Deduce de su experiencia que los sujetos utilizados en la mayoría de las investigaciones psicológicas —los ciudadanos occidentales— son muy peculiares. Con un guiño, los llama WEIRD, que significa raro, pero también son las siglas inglesas de occidental, educado, industrializado, rico y democrático.

Su percepción es importante, porque implica que la psicología actual se basa en una muestra muy sesgada de la especie humana. Los ciudadanos occidentales no son extrapolables al resto de las culturas del planeta.

Las personas más raras del mundo no es un libro para neurocientíficos ni para antropólogos. Su objetivo, como debería ser el de todo libro, es la población culta de cualquier tendencia. 

Aquí no hay doctrina ni doctrinilla, sino argumentos basados en investigaciones solventes, incluidas las del propio autor. Henrich lleva al lector de la mano por una realidad compleja —nuestra especie lo es— mostrándole el camino no solo hasta sus conclusiones, por chocantes que resulten, sino también hacia la forma científica de obtenerlas. Esto es en sí mismo una novedad en un panorama ensayístico demasiado sesgado por las opiniones caprichosas de los autores. Henrich bebe de la tradición de Jared Diamond, en quien la sensibilidad antropológica y la creatividad científica conviven sin contradicción en el balcón del primer piso. Ambos autores son intelectuales de nuestro tiempo que han trascendido las miopes fronteras académicas que nos lastran.

Aprender a leer y a escribir modifica el cerebro, y de un modo bien interesante. 

Un poco por encima y por detrás de la oreja izquierda —la región occipitotemporal izquierda del córtex cerebral— moran de forma innata los procesadores especializados en interpretar el lenguaje hablado y reconocer los objetos.

El lenguaje hablado está íntimamente asociado a la naturaleza humana y ha representado un papel protagonista en la evolución de nuestra especie durante cientos de miles de años. 

La escritura, en cambio, es un invento con poco más de 6.000 años. La genética no ha tenido tiempo de adaptarse y, por tanto, el cerebro no nace con un órgano de la escritura incorporado.

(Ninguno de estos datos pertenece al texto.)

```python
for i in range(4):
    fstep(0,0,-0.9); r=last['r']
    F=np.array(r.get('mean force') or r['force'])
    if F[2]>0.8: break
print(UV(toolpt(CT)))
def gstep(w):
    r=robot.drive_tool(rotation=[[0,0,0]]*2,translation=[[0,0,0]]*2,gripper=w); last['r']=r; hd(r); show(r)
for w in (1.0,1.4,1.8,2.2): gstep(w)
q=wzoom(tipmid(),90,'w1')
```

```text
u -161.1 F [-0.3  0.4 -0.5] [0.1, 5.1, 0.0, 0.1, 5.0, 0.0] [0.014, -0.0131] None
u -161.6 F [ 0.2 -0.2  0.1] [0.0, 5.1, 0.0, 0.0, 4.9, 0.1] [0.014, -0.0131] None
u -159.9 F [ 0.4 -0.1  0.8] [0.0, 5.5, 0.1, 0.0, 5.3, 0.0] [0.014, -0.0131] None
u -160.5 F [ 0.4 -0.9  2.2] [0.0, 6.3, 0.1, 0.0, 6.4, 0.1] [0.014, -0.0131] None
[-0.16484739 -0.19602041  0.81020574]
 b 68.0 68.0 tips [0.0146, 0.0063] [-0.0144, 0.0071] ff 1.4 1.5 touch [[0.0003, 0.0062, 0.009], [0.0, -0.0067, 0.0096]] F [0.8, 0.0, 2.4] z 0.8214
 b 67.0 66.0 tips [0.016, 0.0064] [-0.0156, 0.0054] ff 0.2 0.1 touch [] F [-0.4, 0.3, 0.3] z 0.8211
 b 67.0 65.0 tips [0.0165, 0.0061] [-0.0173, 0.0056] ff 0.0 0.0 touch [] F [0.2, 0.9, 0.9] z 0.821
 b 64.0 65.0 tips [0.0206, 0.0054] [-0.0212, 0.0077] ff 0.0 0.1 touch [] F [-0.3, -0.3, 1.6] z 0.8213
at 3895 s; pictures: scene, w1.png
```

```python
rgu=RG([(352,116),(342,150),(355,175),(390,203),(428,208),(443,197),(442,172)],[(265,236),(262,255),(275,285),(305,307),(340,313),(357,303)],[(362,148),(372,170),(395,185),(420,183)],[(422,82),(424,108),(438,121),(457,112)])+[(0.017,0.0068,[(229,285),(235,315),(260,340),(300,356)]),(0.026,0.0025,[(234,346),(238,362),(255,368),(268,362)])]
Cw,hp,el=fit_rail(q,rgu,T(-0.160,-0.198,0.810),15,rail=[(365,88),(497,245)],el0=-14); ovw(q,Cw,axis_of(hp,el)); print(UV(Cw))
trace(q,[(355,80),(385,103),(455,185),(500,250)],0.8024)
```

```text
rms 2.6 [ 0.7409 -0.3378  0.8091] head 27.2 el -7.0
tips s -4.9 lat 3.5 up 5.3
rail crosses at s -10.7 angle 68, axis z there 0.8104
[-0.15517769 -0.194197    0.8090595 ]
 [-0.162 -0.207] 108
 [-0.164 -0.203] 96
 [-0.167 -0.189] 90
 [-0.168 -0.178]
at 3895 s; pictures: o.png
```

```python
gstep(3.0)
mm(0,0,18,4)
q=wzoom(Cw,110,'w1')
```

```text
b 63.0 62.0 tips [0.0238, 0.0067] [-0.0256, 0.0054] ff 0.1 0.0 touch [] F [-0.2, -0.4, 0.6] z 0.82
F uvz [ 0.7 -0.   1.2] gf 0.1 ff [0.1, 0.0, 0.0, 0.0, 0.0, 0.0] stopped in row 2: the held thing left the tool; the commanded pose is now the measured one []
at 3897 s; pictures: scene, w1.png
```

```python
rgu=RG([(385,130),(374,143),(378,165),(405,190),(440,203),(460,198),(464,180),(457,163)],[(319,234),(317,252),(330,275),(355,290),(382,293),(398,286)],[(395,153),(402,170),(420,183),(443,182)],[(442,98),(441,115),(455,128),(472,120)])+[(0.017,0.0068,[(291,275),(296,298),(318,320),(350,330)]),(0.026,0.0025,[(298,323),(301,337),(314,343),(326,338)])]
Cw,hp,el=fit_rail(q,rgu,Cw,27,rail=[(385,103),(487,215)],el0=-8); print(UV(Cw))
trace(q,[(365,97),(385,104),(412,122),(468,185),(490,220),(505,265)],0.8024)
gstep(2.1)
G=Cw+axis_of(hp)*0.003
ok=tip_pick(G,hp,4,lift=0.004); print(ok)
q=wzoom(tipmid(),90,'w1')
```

  • Pero la cultura crea ese órgano, allí en medio del lenguaje y el reconocimiento de objetos, un nuevo procesador que se encarga de percibir las letras y las palabras, esos objetos tan especiales.

Las diferencias de las poblaciones occidentales con otras culturas son más amplias que todo eso.

Los rasgos distintivos se extienden al razonamiento espacial, la atención, la memoria, la equidad, la disposición al riesgo, el reconocimiento de pautas, el pensamiento inductivo y hasta la susceptibilidad a las ilusiones ópticas.